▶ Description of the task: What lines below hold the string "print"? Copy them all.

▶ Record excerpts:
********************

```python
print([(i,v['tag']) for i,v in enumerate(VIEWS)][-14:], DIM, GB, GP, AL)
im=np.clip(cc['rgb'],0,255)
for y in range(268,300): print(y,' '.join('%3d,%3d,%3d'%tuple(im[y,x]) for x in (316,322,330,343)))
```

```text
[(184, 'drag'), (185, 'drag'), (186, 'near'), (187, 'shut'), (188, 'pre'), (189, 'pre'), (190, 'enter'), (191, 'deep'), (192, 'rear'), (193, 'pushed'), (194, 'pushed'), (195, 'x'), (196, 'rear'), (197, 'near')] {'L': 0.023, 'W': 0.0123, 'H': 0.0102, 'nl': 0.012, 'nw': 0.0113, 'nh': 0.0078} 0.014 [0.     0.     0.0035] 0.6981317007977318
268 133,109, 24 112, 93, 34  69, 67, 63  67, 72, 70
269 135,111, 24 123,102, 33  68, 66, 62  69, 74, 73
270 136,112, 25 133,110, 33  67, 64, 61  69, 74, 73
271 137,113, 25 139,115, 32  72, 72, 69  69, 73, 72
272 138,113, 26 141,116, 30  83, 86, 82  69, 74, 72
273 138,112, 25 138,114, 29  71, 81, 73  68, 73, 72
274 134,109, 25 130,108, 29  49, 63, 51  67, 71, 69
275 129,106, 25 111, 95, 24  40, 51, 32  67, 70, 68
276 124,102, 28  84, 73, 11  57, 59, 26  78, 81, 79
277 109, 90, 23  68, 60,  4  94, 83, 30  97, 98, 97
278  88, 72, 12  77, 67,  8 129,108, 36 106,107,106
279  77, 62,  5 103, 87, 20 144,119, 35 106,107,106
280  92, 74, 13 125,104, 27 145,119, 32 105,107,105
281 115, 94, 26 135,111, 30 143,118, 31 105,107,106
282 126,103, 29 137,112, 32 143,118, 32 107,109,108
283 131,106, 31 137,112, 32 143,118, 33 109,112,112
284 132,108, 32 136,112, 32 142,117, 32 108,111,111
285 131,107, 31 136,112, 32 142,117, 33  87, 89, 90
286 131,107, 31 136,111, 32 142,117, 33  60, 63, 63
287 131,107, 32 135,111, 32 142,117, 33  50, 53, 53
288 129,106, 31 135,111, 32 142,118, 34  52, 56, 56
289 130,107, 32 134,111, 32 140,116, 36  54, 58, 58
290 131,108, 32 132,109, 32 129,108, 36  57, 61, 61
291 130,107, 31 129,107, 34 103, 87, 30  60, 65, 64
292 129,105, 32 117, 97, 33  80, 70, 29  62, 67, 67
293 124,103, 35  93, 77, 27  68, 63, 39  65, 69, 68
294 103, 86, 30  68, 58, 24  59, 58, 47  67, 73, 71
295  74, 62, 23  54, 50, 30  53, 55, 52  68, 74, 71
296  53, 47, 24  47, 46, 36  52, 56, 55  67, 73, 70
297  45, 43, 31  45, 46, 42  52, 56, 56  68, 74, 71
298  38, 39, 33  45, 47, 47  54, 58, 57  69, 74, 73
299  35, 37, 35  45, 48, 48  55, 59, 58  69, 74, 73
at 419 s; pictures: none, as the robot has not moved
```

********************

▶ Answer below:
print([(i,v['tag']) for i,v in enumerate(VIEWS)][-14:], DIM, GB, GP, AL)
for y in range(268,300): print(y,' '.join('%3d,%3d,%3d'%tuple(im[y,x]) for x in (316,322,330,343)))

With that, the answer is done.